Вообще-то он был доволен своей жизнью; два месяца ученья в школе были для него сущей мукой: он никак не мог сосредоточиться, стеснялся и, когда его о чем-то спрашивали, тупо молчал. Дома тоже жилось несладко. Мать, не обращая внимания ни на синюшную его бледность, ни на припадки беспамятства — в сентябре и октябре, гнала его в школу, требовала хороших отметок. Не раз, возвращаясь домой, замечал он на столе недопитую бутылку и окурки, хотя знал, что мать не курит. В больницах же его жалели, и, когда после уколов в спину приходилось подолгу неподвижно лежать в постели, ему нравилось вызывать на лицах врачей напряженное, сосредоточенное выражение, как будто доктора решали с ним некую загадку.
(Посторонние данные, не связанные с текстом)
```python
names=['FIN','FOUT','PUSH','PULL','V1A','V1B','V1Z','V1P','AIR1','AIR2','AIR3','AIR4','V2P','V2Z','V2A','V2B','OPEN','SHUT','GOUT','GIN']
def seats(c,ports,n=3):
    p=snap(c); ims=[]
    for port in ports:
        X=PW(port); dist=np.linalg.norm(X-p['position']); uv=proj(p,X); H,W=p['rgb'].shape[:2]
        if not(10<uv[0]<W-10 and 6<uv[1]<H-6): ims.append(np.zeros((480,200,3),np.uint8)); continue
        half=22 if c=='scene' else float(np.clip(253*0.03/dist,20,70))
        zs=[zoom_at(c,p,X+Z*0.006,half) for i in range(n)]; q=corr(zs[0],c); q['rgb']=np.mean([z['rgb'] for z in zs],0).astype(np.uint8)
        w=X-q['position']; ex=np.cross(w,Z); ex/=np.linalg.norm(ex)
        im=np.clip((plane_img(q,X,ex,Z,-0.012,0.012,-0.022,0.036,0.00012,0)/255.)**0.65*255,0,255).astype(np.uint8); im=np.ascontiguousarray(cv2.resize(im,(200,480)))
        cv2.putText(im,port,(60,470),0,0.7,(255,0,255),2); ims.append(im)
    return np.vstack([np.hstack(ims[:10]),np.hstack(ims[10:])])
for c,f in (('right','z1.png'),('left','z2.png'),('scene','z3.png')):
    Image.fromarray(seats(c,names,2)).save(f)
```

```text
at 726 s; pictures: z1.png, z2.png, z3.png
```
Все остальных в палате осматривали недолго, а возле не го — приезжал ли важный профессор или приходил главврач — останавливались надолго, даже садились на кровать, и подробно расспрашивали, и потом что-то поясняли окружающим, которые так же любопытно и настороженно оглядывали его, как и вновь поступающие больные.
…Миновали февральские метели, затем мартовское безмолвье, когда под белым и пухлым снегом начинает вызревать и свершаться таинство природы, когда из земли принимаются прорастать еще не видимые людьми первые травинки, оживают неподвижные спящие корни деревьев, быстрее начинает двигаться кровь в оцепенелых телах земноводных. В конце марта, когда на серый будний снег, на деревья, на корявую сосну опустился густой теплый туман, который за несколько часов растворяет в себе последние ошметки зимы, в палату поступил новенький. Соседи Васи — желтый, нестарый еще язвенник Семеныч и молодой парень Александр, прозевавший свой аппендицит и теперь лежащий с дренажной трубкой в боку, — любопытно осмотрели пришельца.
Новенький — худой старичок, в синей полосатой пижаме богатырского размера, с широкими седыми бровями и аккуратными белыми усами — поздоровался со всеми, сел на свободную койку, отогнул кирпичного цвета одеяло и, достав откуда-то из-под мышки тугой мешочек, выложил на тумбочку нежно-розоватое сало, фиолетовые луковицы и промасленный кус хлеба.
— Проголодался, покудова шел, — объяснил он, отрезая сало и накладывая его на хлеб. — Раньше, бывало, пяток километров — тьфу и нет. А сейчас чувствуется.
— Чувствуется! — уколол новенького Семеныч, нервно подоткнув под бок одеяло. — Чего в больницу пришел, коли ноги держат?
— Ноги-то держат, да осколок старый грудям дышать не дает. Как начну утром откашливаться — кровь свищет.
— Операцию, значит, сделают, — сказал Александр
— Не-е! Операцию я не дам. Пускай подлечат немного, и все. Куда операцию! Семь десятков скоро, проживу и без операции, дотяну как-нибудь.
Он поймал взгляд Васи, улыбнулся:
— Что, малец, смотришь? Может, сальца, а? С лучиной… хочешь? Бери, не стесняйся.
— Не хочу, — мотнул головой Вася.
— Чего там — не хочу! Есть надо, а то будто с креста снятый. Светишься весь. Бери, ну!
— Ему теперь уже и сальце не поможет, — блеснул из-под одеяла мутными белками Семеныч. — Куда!
— Моложе ты меня, а все равно уже хрен, старый хрен, и все! — рассердился новенький. — Мальцу в голову не след лишь бы что вбивать.
— Как это — лишь бы что? — обиделся Семеныч. — А ты бы не вонял тут луком, и без того дышать нечем.
— Это человек воняет, а лук — он первый лекарь. Семь хвороб лечит. Так и говорится: лук — от семи недуг. Слыхал?
— Вот и лечил бы им свои хворобы! Хреном обзывает!
— Хрен ты и есть, а больше никто. А что касаемо моего недуга, то лук — он семь лечит, а у меня восьмой. Понял?